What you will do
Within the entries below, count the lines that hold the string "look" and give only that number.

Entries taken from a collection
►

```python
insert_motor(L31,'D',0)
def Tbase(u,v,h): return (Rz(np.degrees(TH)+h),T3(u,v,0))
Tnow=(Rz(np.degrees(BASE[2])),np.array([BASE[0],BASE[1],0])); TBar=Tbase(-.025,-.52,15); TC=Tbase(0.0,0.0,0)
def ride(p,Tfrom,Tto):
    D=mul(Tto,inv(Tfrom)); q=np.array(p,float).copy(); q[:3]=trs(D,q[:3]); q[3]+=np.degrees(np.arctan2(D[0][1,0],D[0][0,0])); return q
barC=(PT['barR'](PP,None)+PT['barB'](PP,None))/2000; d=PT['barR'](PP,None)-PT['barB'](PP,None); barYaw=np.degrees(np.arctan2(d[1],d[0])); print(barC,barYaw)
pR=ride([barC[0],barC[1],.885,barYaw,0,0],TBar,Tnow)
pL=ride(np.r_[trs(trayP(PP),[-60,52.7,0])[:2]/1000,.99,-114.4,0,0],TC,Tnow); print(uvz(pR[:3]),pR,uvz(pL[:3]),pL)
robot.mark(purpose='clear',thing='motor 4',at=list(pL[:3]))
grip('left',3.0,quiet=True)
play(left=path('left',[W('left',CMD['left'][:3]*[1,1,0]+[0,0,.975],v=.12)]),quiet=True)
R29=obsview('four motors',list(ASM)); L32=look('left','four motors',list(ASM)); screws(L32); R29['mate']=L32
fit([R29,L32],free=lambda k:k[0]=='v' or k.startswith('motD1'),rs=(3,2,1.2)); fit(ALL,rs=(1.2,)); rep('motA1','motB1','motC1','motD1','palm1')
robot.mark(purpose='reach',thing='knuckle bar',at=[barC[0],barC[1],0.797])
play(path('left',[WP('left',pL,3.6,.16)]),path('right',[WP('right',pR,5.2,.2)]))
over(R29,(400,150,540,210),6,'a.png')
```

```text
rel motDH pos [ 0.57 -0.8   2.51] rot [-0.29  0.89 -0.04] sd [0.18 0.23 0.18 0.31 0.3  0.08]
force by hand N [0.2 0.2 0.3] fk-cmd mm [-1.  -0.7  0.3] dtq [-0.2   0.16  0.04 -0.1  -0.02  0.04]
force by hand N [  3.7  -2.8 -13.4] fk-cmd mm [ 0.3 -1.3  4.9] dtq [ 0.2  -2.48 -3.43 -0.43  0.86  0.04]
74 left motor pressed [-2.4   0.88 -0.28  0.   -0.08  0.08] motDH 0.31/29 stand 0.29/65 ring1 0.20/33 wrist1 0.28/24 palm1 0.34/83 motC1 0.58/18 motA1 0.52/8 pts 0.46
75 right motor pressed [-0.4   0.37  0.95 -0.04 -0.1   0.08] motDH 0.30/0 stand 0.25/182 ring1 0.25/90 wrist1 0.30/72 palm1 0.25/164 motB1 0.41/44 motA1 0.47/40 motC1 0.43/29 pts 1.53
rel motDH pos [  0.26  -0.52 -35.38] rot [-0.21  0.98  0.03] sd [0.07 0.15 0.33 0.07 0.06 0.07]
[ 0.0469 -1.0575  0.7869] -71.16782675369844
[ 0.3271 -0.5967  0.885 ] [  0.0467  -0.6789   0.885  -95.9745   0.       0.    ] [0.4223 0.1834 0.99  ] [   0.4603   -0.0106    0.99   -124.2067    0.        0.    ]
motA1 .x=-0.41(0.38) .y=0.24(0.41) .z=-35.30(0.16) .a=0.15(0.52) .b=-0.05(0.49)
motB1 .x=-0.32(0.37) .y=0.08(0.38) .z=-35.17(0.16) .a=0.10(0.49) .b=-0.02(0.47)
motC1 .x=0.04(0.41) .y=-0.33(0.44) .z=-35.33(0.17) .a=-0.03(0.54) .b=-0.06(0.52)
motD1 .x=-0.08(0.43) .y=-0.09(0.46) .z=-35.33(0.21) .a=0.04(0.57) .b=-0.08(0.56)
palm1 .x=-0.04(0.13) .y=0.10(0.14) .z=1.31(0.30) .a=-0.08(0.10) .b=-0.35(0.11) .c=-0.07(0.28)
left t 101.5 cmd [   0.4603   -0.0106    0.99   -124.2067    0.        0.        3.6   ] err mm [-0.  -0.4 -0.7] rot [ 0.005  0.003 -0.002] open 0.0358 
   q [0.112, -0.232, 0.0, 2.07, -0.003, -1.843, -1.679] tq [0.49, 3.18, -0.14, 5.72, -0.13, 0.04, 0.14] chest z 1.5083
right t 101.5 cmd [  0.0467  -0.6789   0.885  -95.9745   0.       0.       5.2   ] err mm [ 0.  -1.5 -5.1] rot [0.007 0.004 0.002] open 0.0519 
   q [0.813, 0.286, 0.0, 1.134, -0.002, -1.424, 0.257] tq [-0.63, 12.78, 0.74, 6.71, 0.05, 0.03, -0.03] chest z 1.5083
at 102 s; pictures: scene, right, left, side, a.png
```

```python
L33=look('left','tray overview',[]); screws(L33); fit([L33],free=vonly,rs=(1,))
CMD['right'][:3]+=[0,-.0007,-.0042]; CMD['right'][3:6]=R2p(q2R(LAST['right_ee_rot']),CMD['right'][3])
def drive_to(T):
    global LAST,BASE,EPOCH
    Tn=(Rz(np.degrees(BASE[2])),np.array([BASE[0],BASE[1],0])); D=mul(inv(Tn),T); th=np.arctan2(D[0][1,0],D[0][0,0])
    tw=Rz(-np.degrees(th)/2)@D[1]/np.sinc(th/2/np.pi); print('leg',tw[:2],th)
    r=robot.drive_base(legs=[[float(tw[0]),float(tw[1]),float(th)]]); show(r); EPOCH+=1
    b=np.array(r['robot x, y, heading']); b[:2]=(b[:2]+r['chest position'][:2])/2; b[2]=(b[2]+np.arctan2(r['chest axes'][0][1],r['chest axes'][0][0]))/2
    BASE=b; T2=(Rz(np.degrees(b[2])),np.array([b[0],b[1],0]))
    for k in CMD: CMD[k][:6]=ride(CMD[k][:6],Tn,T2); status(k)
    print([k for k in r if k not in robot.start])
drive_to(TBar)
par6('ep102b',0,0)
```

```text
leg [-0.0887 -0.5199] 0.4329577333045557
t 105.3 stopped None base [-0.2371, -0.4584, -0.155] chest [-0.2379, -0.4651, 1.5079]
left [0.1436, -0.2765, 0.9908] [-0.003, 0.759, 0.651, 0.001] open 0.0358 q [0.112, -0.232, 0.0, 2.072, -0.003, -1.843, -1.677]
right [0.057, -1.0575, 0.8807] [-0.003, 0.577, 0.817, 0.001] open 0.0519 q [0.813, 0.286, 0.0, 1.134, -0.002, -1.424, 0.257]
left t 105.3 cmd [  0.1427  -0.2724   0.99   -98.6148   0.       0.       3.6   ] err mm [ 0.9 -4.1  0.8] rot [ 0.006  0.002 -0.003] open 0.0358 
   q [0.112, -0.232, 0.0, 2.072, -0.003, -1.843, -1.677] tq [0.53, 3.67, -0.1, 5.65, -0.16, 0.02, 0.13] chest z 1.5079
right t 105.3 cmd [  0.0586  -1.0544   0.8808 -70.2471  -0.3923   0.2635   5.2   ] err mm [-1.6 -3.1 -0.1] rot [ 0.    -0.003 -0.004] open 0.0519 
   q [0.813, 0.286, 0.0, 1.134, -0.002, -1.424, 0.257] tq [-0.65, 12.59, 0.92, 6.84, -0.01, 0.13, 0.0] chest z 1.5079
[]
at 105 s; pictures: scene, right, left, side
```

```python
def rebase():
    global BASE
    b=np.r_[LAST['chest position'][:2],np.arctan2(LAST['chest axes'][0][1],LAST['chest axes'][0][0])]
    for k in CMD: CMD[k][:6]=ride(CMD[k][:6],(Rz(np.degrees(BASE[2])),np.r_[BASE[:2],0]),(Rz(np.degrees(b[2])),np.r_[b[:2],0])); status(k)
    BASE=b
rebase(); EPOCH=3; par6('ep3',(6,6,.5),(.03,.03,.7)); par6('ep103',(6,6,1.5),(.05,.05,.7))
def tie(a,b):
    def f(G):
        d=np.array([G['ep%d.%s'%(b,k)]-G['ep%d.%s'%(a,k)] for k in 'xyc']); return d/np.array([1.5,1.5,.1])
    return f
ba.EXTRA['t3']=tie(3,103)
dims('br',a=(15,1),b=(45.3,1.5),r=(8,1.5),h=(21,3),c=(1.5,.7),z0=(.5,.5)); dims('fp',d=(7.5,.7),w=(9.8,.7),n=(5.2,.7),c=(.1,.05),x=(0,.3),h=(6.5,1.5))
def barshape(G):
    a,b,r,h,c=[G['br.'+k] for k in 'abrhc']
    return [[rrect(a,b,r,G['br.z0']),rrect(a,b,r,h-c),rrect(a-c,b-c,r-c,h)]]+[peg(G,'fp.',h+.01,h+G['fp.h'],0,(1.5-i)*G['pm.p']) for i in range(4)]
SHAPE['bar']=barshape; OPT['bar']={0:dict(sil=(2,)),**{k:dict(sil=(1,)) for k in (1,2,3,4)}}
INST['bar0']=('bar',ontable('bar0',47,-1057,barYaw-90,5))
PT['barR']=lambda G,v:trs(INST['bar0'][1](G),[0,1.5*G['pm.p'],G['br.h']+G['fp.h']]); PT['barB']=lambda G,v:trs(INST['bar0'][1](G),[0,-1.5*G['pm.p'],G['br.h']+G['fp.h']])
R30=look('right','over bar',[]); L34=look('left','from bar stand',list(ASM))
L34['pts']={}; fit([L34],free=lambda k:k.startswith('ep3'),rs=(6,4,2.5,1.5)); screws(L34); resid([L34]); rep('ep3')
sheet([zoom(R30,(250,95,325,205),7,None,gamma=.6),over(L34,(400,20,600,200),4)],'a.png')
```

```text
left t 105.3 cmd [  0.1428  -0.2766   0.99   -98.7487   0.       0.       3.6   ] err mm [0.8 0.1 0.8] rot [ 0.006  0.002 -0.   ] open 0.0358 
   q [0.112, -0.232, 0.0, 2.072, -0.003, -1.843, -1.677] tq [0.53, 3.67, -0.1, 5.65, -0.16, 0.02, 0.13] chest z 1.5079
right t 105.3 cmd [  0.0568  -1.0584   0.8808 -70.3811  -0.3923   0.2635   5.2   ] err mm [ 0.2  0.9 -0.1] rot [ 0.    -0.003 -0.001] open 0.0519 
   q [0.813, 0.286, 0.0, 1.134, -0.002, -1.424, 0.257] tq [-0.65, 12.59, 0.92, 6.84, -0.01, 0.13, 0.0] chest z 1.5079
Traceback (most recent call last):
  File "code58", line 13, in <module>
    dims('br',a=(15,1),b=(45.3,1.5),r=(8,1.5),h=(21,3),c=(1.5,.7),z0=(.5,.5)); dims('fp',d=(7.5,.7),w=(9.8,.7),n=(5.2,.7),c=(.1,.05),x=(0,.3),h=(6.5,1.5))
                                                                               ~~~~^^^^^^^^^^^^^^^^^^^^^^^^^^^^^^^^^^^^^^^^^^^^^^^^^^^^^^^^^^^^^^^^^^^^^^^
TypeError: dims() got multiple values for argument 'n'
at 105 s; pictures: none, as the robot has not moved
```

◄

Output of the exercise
3